Browsing. True, that word alone helps us get somewhere in all this. Because when I think of “browsing” I think of wandering the stacks of my university’s library for the right book, randomly selecting fiction writers off the shelves a few times a month and taking them home with me. I discovered Joan Didion this way. Chris Offutt. A. L. Kennedy. Iris Murdoch. Of course you could argue, as a commenter on Tal’s article did, that the Internet is another antidote to ignorance, just the way a library full of books has been for centuries. And it is. But when we “browse” now, we don’t always, or even often, have a distinct goal in mind. We’re browsing to browse. I browse for the same reason I drink coffee and alcohol. Browsing is the destination. Caffeination is the destination. Alcohol-induced blissful calm is the destination.
How can we curb this when many of these apps are welcome aspects of our careers, especially if we’re in creative fields? Who’s to say Instagram doesn’t help a wedding boutique owner, or a fashion designer, or a professional athlete, gain exposure, make more money, inspire others? There is always that feeling, that hope, that something on the Internet is going to be the thing that leads to some sort of big break, or even a small break.
So, fine: if it’s work, surely we can leave work at work. Surely we don’t need to scroll through Instagram 20 to 30 times a day. Where do we draw the line? How much is too much? I’m going to make the argument that even if things on the Internet can be interesting or inspiring, we are generally in an idle state when we’re online, especially if we forget why we came, what we opened the browser or app to do exactly. I don’t think much would appear to be happening in our brains were we to take an MRI of the Internet-browsing human brain. If the other arguments that have been made aren’t working — that we’re becoming too isolated from one other, that we all have ADD now, that we don’t have good manners or interpersonal skills anymore — maybe the argument that so much browsing makes us literally unhappy will.
Here are the results of my very unscientific but hopefully convincing research: since I stopped browsing Twitter and blocked Facebook from the hours of 9 to 6 every weekday and unfollowed all but 20 people on Instagram on January 1, 2013, I have written about 150,000 words: some fiction, mostly nonfiction, some in the form of a diary. More or less removing those apps from my life — I do occasionally tweet and post things to Facebook and Instagram — has increased my productivity about 500%, if we’re considering just the number of words I’ve written this year compared to last year.
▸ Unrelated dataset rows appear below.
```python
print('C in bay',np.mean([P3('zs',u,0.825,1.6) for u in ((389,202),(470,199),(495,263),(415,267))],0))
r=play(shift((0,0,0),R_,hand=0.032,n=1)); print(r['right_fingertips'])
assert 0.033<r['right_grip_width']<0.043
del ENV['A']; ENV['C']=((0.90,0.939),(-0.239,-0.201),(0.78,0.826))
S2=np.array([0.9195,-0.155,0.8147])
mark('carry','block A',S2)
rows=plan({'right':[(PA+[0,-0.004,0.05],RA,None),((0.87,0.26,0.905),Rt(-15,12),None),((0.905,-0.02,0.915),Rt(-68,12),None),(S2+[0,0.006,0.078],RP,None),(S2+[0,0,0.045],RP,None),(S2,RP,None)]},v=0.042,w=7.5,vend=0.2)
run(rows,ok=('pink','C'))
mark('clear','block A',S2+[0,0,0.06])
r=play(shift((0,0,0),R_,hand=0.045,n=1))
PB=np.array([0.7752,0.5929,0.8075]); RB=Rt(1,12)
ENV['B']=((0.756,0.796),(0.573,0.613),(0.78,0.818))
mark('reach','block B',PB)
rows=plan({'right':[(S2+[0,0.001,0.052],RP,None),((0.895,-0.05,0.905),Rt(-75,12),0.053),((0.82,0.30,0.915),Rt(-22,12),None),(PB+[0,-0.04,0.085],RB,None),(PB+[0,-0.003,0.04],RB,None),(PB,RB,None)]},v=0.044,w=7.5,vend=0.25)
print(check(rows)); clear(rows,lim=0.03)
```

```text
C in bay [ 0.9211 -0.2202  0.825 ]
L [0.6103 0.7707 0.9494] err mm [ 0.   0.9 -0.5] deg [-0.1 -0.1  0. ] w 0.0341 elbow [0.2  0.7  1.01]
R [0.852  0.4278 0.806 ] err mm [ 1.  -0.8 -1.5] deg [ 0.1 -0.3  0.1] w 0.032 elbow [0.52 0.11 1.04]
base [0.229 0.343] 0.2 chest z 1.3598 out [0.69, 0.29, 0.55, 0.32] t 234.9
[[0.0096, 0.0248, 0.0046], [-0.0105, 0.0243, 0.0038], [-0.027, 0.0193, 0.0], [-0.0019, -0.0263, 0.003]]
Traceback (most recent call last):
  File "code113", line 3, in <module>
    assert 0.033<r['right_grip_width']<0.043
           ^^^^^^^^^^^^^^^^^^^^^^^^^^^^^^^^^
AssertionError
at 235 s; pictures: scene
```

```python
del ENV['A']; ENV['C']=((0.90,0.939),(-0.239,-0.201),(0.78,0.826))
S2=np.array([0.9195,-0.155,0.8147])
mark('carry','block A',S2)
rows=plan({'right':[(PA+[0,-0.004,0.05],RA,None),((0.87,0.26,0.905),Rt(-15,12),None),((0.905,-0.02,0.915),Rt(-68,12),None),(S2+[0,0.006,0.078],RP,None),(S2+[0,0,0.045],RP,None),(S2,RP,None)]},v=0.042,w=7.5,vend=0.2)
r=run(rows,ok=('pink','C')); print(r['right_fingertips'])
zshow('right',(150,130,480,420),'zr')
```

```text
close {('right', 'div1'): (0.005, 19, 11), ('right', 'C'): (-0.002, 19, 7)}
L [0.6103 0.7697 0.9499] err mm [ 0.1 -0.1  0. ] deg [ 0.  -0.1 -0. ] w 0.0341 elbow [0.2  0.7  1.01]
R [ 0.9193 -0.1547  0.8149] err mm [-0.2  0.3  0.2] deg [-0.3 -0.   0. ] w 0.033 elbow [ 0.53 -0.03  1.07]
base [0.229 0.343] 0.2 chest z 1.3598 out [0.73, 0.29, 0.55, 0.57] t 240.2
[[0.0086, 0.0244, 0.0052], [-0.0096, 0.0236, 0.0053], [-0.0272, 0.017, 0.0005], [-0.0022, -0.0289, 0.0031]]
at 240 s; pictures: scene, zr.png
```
Oh, but productivity sucks, you say. Work sucks. Yes, I thought so too, until I started to force myself to pound out at least 2,000 words every day. Shockingly, I became happier. Crucially, it was a different level of happiness. A higher level. It was joy, as opposed to pleasure, to borrow from Zadie Smith’s essay. The only times I have been really unhappy this year were the days I didn’t write, or didn’t write enough. That lack of productivity was a gateway to other forms of unproductivity. It’s like an insidious disease. If I didn’t write, I was also not likely to read, or exercise, or listen to music, or play music — my other happy pills.
Who knew that my brain actually wanted to synthesize the events and thoughts of each day, write fiction, write personal essays, write articles? Well of course it does. It wants to be used. It’s just that there’s a reflex in the brain that likes to convince us that idleness is more pleasurable than action. That drinking is superior to thinking. That browsing is superior to creating. The only solution I have found is to forcibly remove the triggers of idleness from my life. Just as idleness begets more and varied idleness, productivity begets productivity. For me, happiness has simply become a matter of filling a certain number of coffers per day: writing (working), reading, talking with people face-to-face, exercising, going outside, spending time with pets, listening to music. Interesting: the Internet isn’t required for any of the activities I just mentioned.